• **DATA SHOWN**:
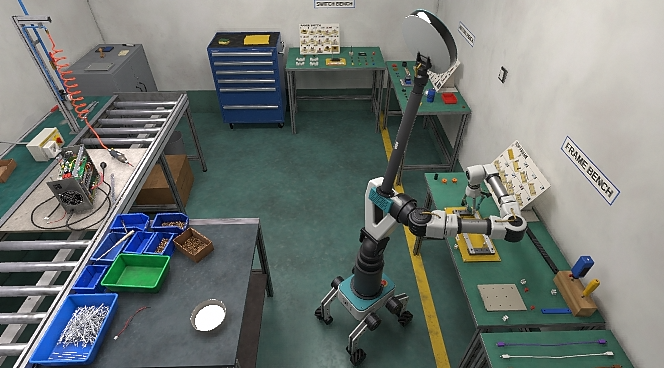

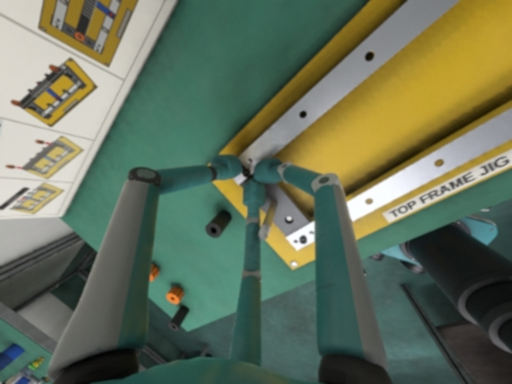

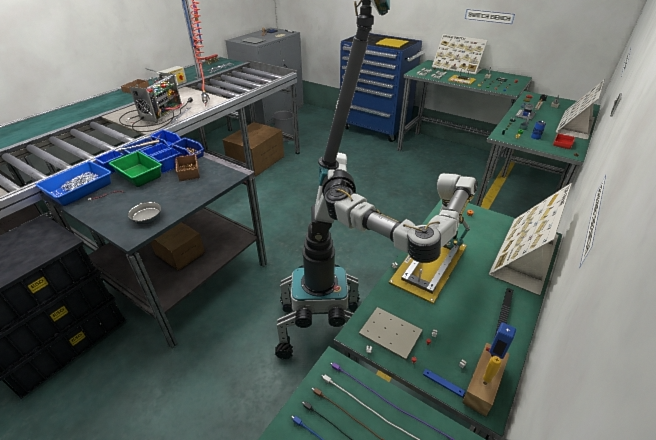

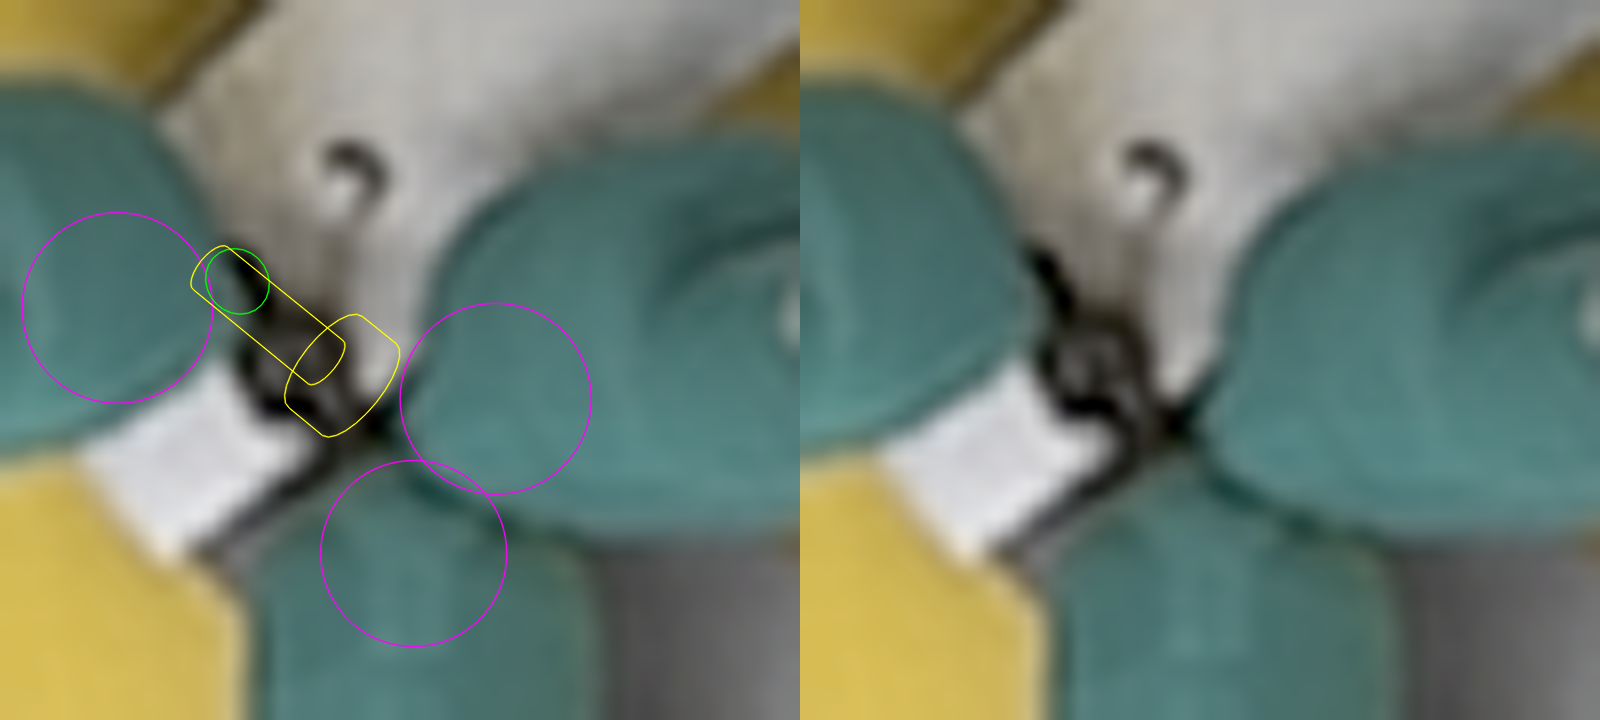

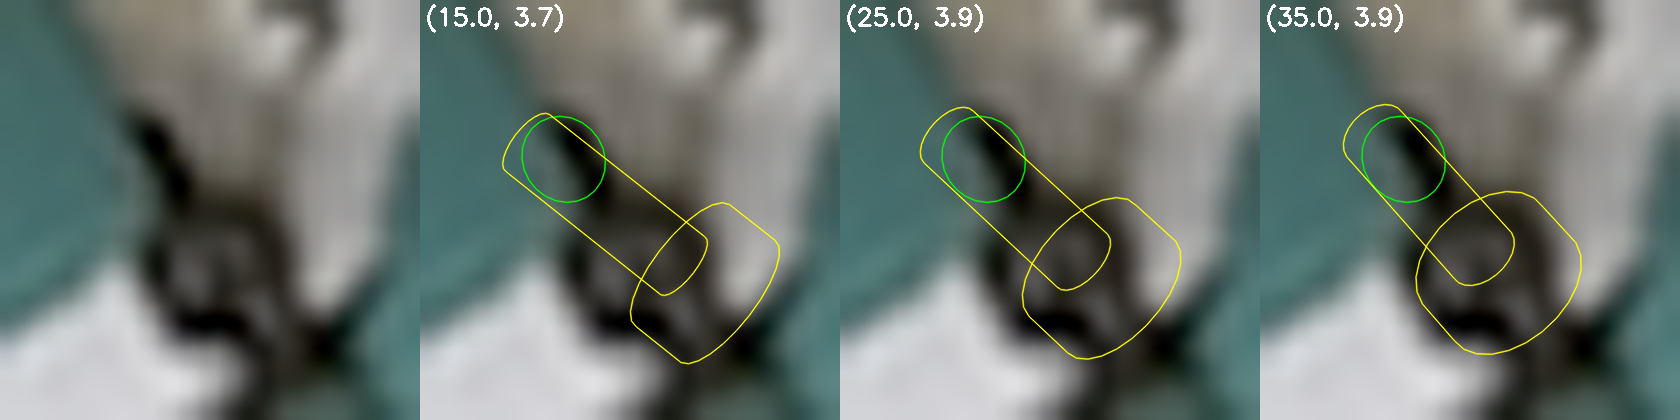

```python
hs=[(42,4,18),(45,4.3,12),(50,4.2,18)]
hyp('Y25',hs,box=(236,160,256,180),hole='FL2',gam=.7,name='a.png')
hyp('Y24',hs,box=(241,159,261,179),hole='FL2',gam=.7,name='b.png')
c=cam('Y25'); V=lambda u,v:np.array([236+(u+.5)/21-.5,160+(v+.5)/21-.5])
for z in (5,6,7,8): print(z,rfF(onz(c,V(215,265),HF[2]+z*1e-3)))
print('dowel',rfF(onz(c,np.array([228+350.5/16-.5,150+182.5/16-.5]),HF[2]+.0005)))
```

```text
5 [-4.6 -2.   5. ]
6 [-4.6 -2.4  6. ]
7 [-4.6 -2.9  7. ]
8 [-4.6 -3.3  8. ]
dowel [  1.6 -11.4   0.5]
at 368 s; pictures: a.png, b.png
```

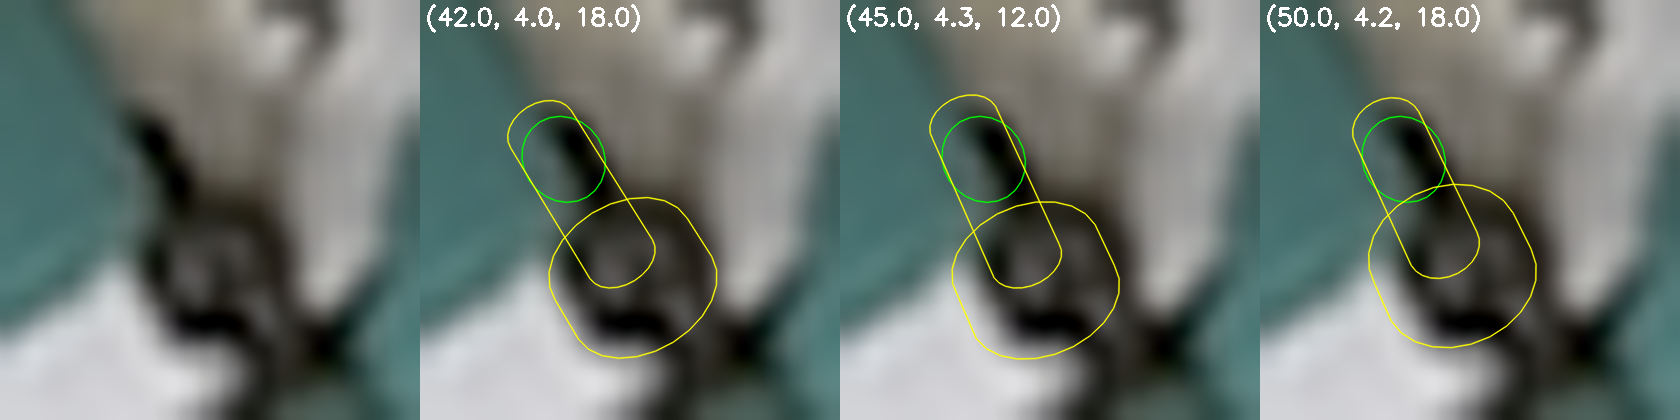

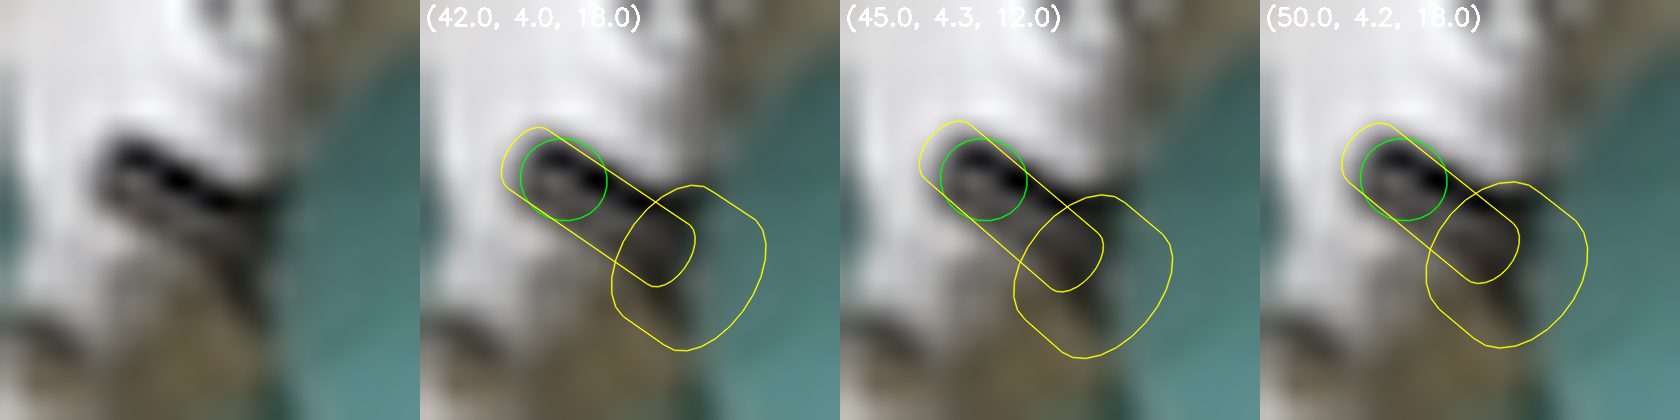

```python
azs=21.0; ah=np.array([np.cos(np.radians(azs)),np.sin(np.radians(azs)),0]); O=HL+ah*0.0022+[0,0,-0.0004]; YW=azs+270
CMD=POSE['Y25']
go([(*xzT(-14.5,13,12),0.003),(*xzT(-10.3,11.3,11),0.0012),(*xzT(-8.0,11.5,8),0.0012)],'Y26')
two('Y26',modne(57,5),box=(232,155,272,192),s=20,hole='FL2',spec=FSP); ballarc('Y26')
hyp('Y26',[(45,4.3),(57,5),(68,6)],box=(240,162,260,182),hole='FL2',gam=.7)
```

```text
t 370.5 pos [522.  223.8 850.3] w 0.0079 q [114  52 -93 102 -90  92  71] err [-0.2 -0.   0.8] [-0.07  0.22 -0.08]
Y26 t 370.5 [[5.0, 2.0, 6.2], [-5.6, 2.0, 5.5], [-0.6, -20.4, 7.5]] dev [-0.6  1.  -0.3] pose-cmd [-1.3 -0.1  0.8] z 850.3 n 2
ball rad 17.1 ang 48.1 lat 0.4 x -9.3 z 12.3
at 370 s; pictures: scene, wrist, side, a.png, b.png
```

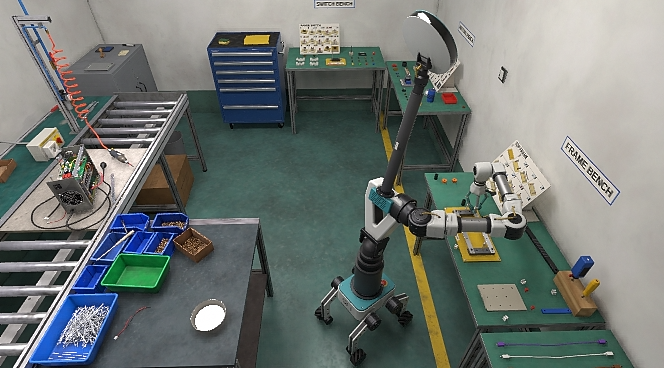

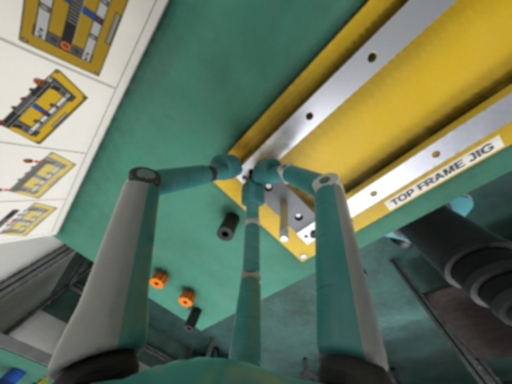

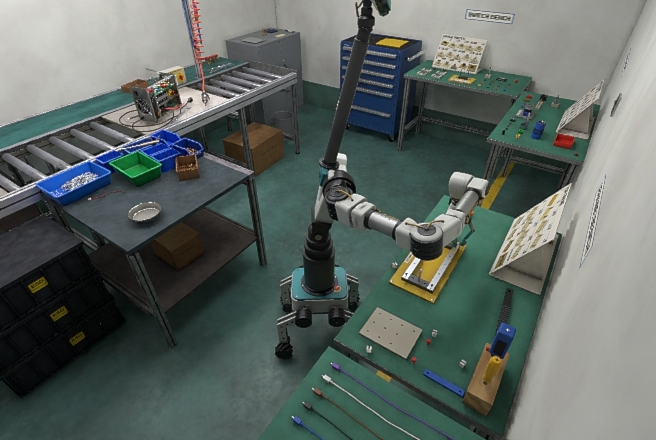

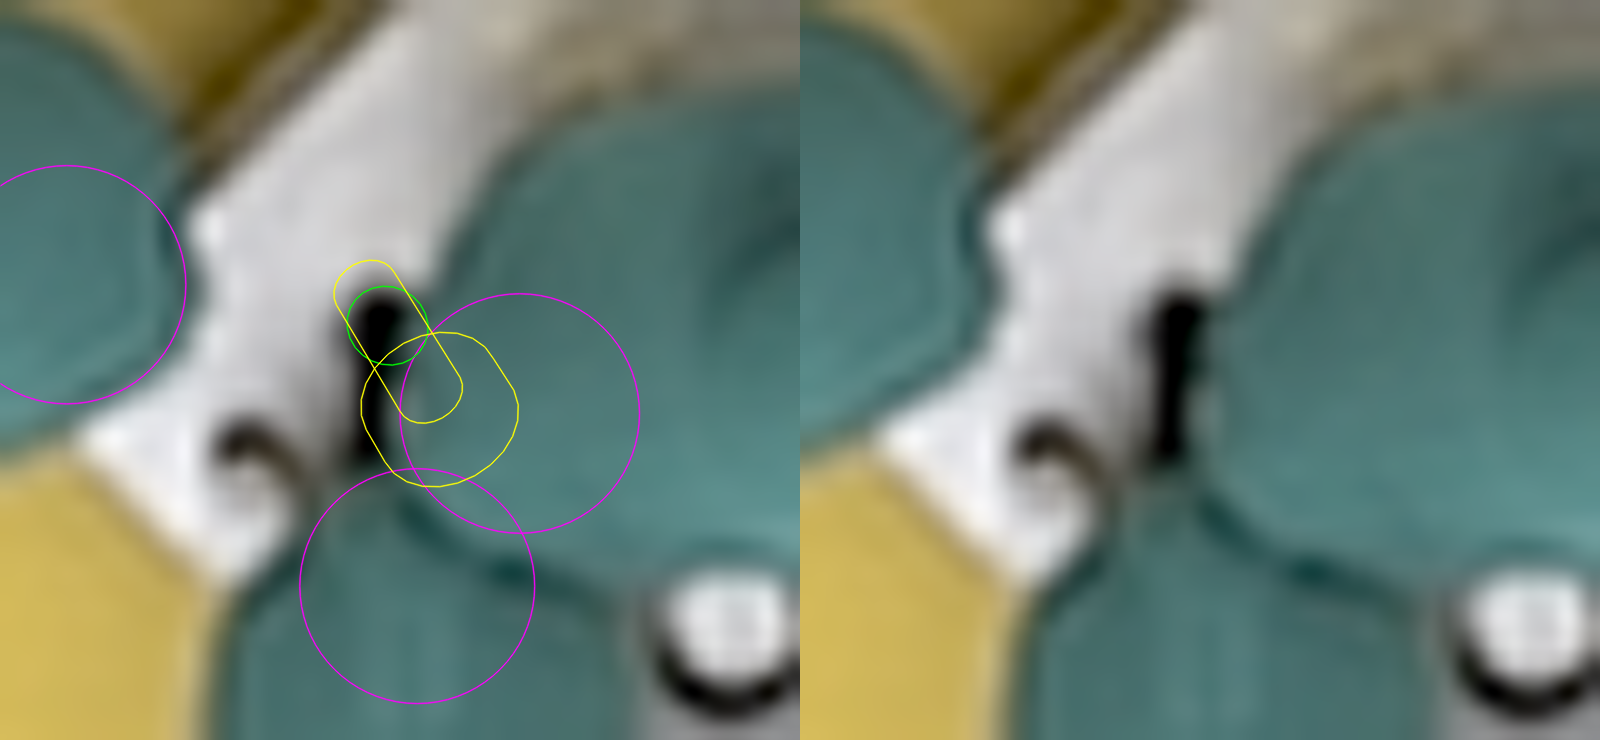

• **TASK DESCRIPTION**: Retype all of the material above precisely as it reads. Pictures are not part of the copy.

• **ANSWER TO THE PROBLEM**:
```python
hs=[(42,4,18),(45,4.3,12),(50,4.2,18)]
hyp('Y25',hs,box=(236,160,256,180),hole='FL2',gam=.7,name='a.png')
hyp('Y24',hs,box=(241,159,261,179),hole='FL2',gam=.7,name='b.png')
c=cam('Y25'); V=lambda u,v:np.array([236+(u+.5)/21-.5,160+(v+.5)/21-.5])
for z in (5,6,7,8): print(z,rfF(onz(c,V(215,265),HF[2]+z*1e-3)))
print('dowel',rfF(onz(c,np.array([228+350.5/16-.5,150+182.5/16-.5]),HF[2]+.0005)))
```

```text
5 [-4.6 -2.   5. ]
6 [-4.6 -2.4  6. ]
7 [-4.6 -2.9  7. ]
8 [-4.6 -3.3  8. ]
dowel [  1.6 -11.4   0.5]
at 368 s; pictures: a.png, b.png
```



```python
azs=21.0; ah=np.array([np.cos(np.radians(azs)),np.sin(np.radians(azs)),0]); O=HL+ah*0.0022+[0,0,-0.0004]; YW=azs+270
CMD=POSE['Y25']
go([(*xzT(-14.5,13,12),0.003),(*xzT(-10.3,11.3,11),0.0012),(*xzT(-8.0,11.5,8),0.0012)],'Y26')
two('Y26',modne(57,5),box=(232,155,272,192),s=20,hole='FL2',spec=FSP); ballarc('Y26')
hyp('Y26',[(45,4.3),(57,5),(68,6)],box=(240,162,260,182),hole='FL2',gam=.7)
```

```text
t 370.5 pos [522.  223.8 850.3] w 0.0079 q [114  52 -93 102 -90  92  71] err [-0.2 -0.   0.8] [-0.07  0.22 -0.08]
Y26 t 370.5 [[5.0, 2.0, 6.2], [-5.6, 2.0, 5.5], [-0.6, -20.4, 7.5]] dev [-0.6  1.  -0.3] pose-cmd [-1.3 -0.1  0.8] z 850.3 n 2
ball rad 17.1 ang 48.1 lat 0.4 x -9.3 z 12.3
at 370 s; pictures: scene, wrist, side, a.png, b.png
```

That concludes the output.